No entanto, a competição para produções internacionais apresenta um quadro fragmentado. Títulos de diversos países, como Noruega, Brasil, Coreia do Sul e França, disputam atenção em categorias que vão além de melhor filme internacional, enfrentando o fenômeno da divisão de votos, que dificulta a consolidação de um favorito claro.
Entre eles, “Sentimental Value” se destaca como forte candidato a múltiplas indicações, incluindo melhor filme, diretor e atuação. Já “It Was Just an Accident” pode sofrer com a falta de reconhecimento amplo entre os eleitores.
A complexidade na disputa por melhor diretor
A corrida para melhor diretor está particularmente fluida devido ao sistema preferencial adotado pela Academia. Nele, votos excedentes são redistribuídos para segundas ou terceiras escolhas, o que pode favorecer candidatos que não lideram inicialmente, mas possuem ampla aceitação entre os membros.
Paul Thomas Anderson, com seu filme “One Battle After Another”, pode alcançar um número de votos tão expressivo que seus votos excedentes impulsionem outros concorrentes como Josh Safdie, Guillermo del Toro, Joachim Trier ou Ryan Coogler. Essa redistribuição torna a disputa menos previsível e potencialmente a mais apertada dos últimos anos.
A atuação na berlinda: equilíbrio entre favoritos e surpresas
Na categoria de melhor ator, a disputa revela-se aberta entre nomes consagrados e possíveis outsiders. Timothée Chalamet, Leonardo DiCaprio, Ethan Hawke, Michael B. Jordan, Wagner Moura, Jesse Plemons e Joel Edgerton são citados como fortes candidatos. A força das respectivas produções e o efeito “coattail” — votos por proximidade em outras categorias — também influenciam o resultado.
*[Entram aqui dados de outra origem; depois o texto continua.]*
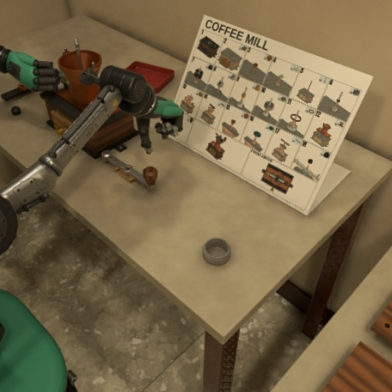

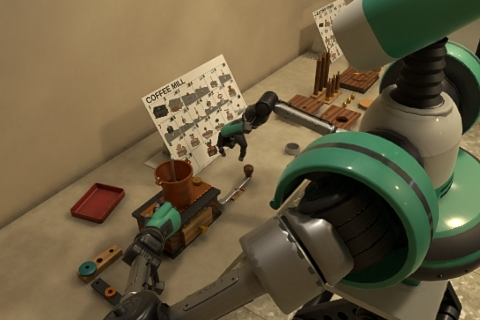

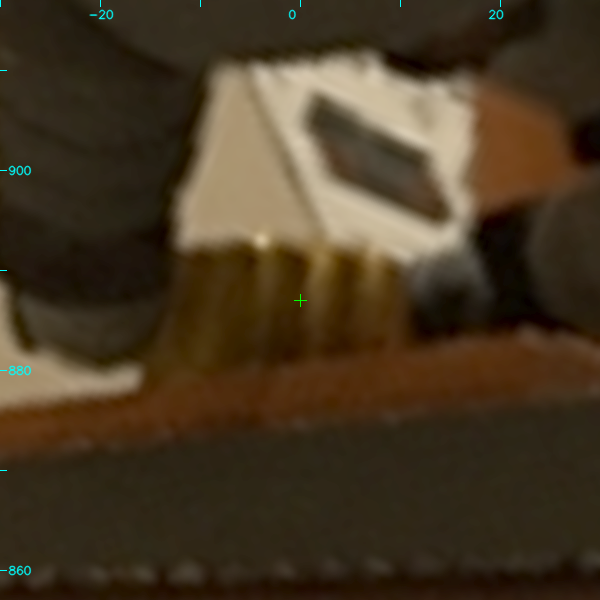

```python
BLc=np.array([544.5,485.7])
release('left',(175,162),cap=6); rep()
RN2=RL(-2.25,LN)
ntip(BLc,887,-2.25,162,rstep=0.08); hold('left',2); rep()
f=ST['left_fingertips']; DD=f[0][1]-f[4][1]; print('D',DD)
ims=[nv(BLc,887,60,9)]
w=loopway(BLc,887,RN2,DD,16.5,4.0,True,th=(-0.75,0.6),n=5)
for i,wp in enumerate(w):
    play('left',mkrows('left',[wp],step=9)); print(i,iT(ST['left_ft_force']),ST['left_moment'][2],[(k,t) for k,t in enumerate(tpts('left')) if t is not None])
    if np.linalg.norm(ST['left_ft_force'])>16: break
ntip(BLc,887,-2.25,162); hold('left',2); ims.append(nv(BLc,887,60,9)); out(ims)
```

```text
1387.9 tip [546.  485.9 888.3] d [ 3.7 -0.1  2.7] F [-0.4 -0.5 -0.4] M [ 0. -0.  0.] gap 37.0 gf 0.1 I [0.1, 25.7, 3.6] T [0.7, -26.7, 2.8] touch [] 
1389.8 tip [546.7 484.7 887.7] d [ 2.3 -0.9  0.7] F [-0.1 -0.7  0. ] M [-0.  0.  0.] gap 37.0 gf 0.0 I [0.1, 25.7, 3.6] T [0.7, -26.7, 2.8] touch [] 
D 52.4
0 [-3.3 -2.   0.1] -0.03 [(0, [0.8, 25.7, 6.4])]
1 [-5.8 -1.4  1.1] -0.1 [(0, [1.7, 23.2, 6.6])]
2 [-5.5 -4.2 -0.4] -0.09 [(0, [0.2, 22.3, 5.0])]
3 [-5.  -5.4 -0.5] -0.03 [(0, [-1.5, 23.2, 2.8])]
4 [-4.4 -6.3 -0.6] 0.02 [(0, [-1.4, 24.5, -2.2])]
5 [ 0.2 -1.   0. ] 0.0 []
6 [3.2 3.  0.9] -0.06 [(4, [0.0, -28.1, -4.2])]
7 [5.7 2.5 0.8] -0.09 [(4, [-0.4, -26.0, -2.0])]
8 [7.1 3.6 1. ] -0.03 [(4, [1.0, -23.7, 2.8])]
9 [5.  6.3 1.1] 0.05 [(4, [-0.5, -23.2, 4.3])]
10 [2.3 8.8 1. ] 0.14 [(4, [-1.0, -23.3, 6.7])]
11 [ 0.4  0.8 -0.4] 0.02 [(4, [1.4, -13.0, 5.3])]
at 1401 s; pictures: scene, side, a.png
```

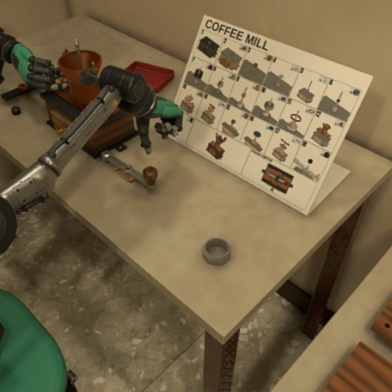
Já em melhor atriz, Jessie Buckley por “Hamnet” é considerada uma indicação certa, mas há espaço para uma renovação na lista. Emma Stone, em sua “era Cate Blanchett”, dispõe de grande prestígio, enquanto Kate Hudson conta com apoio influente de familiares do meio artístico. Nomes menos conhecidos como Chase Infiniti podem surpreender, embora corram o risco de ficar de fora, mesmo estando em filmes com grande visibilidade.
Outras categorias e apostas incertas
Documentário e melhor filme internacional permanecem como categorias altamente imprevisíveis, com títulos elogiados que ainda podem ser preteridos. Entre os documentários, “The Perfect Neighbor”, “The Alabama Solution” e “2000 Meters to Andriivka” têm apoio, mas enfrentam competição acirrada.
Na categoria internacional, além dos favoritos, produções de Tunísia, Japão, Iraque, Taiwan, Alemanha e Suíça atraem atenção, muitas vezes como descobertas pessoais dos votantes.
A corrida para coadjuvantes e indicações técnicas também traz nomes que podem ser confirmados ou surpreender, como Benicio del Toro, Sean Penn, Amy Madigan, Teyana Taylor, entre outros.
Um Oscar de volatilidade e surpresas à vista
O padrão das premiações anteriores indicaria um caminho relativamente previsível para as indicações de 2026, mas as conversas com eleitores apontam para um possível cenário de choques e mudanças abruptas, comparável ao que ocorreu no Oscar de 2003. Naquele ano, apesar do domínio de “O Senhor dos Anéis: O Retorno do Rei”, diversas indicações surpreendentes foram anunciadas, mudando o panorama esperado da premiação.
Com isso, a cerimônia que se aproxima pode registrar novidades inesperadas, novas expressões do cinema e transformações significativas nas categorias principais, evidenciando a pluralidade e a dinâmica atual da Academia.
—
Esta análise revela um Oscar 2026 marcado pela incerteza e pelo potencial de surpresas, em que o voto preferencial e a diversidade de produções elevam a tensão e o interesse pela disputa.